Replication kinetics of EVG- and L-870,810-resistant viral variants. The replication kinetics of wild-type and IN inhibitor-resistant viral variants were determined by p24 ELISA. The relationship of replication capacity and change (n-fold) in susceptibility (shown in Table 3) is depicted. Variants are plotted according to the observed order of their emergence during selection experiments in vitro. Replication kinetics of EVG-selected mutants derived from the two independent selection experiments (shown in Fig. 3) are plotted in different colors. WT, wild type.

FIG. 6.

Effect of IN inhibitors on retroviruses. Antiviral activities of EVG (open circles with dashed lines) and L-870,810 (closed circles with solid lines) against HIV-based (A) or MLV-based (B) vectors harboring the luciferase gene were determined by measuring luciferase activity at 48 h posttransduction.

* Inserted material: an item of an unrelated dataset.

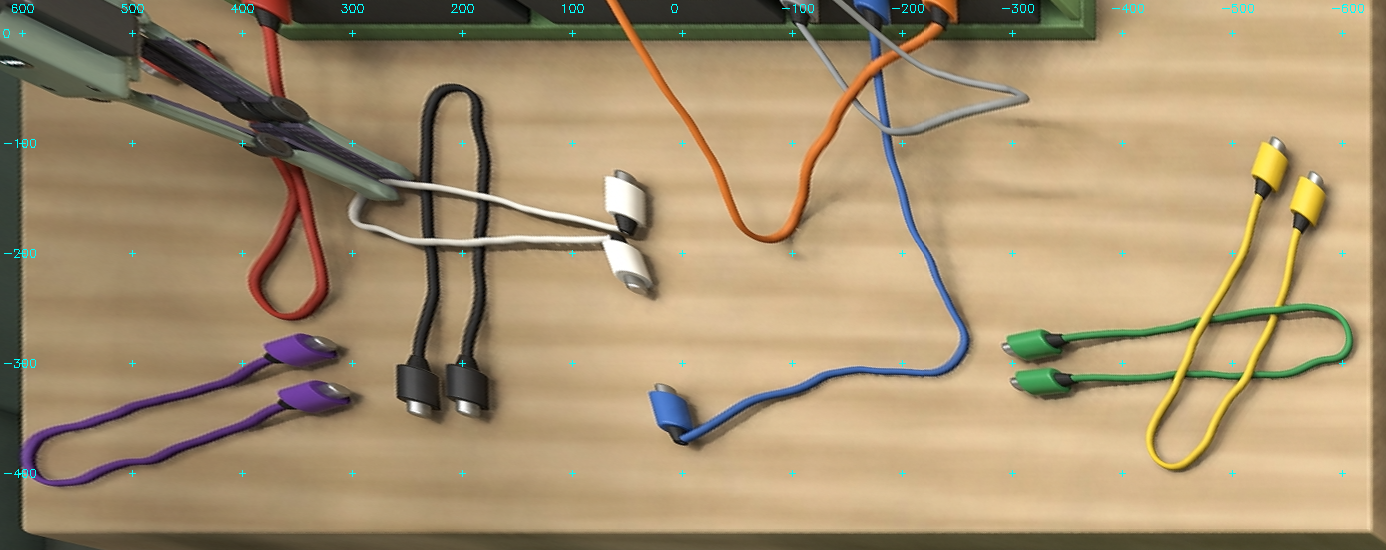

Results are expressed as percentages of relative luciferase units (RLU) compared to those of the no-inhibitor control. (C) Anti-SIV activity was determined using the MAGI assay. These results shown are one representative assay from three independent experiments.

FIG. 7.

Location of IN mutations associated with resistance to EVG. EVG in complex with the HIV-1 IN CCD is shown along with the catalytic triad residues (D64, D116, and E152) (green) and a magnesium ion (magenta). Amino acid residues conferring resistance to EVG as primary mutations (T66, E92, F121, Q146, and S147) or as secondary mutations (H51, Q95, E138, and E157) are shown in red and cyan, respectively. The flexible loop (residues 140 to 152) is shown in pink.